Stonehenge is great and all, but it definitely has its drawbacks. As one of the wonders of the ancient world, it comes with a lot of prestige—and a lot of tourists. Though new facilities at the site are doing a better job breaking up the crowds, you still have to get up pretty early if you want the place to yourself. And no matter what time of day you’re there, you won’t get access to the stones themselves unless you’re one of the first 20,000 people to arrive on one of the solstices.

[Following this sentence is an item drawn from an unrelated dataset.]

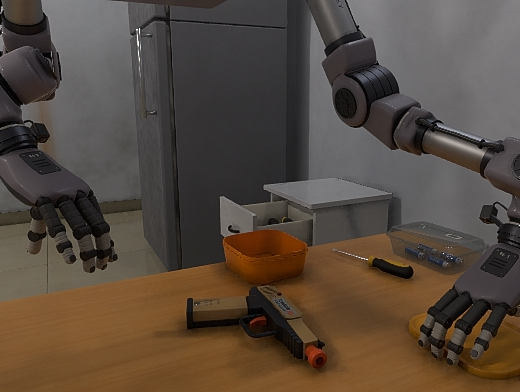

But what many Americans don’t realize is that there are around 1300 stone circles in the British Isles and Brittany. Which mean you have a lot of options! So if you’d like to put your hands against a stone, or stand in a ring with only the howling wind and maybe a few lambs, check out one of these sweet alternative stone circles.
1. Avebury (Somerset)
Avebury is only a stone’s throw away from Stonehenge. This stone circle is massive—so massive, in fact, it encompasses the better part of Avebury village. You can actually have lunch at a thatched pub (The Red Lion) inside the stone circle (the mac and cheese is particularly delicious). The stones rest like jagged teeth, large enough to be thrones, around the perimeter of the settlement.
If this isn’t Neolithic enough for you, Avebury has a small museum dedicated to its mysterious past. You can see the skeleton of a boy found in the old city walls. Perhaps he was a sacrifice to keep the settlement safe? No one really knows. It’s creepy cool.
Head outside town down a lane marked by ancient pillars made of boulders. Turn right to climb a steep hill. You’ll pass a fairy tree on your way up, its branches decked with ribbons and beads by pilgrims looking for good luck. When you crest the hill, you can see Silbury Hill. Again, no one really knows why it’s there or what it is (I believe the museum speculates it might be a trash heap from the villagers), but it is an impressive sight against the gentle Somerset hills.
Want more cool stuff, do you? Well, just take a left and head for the crest of the hill across the road. That’s where you’ll find the West Kennet Long Barrow, an eerie tomb abandoned to the wind and the rain. You can explore inside (there are a few small rooms to poke your head into). Be sure to take a breather and admire the spectacular view—you earned it, after all those hills.
It’s about a mile and a half back to Avebury, but this hike is well worth the effort. Aside from the museum, everything is free. And aside from Silbury Hill, everything is open for you to touch and explore. (Though, of course, do so with respect. You don’t want to invoke an ancient curse on your holiday.)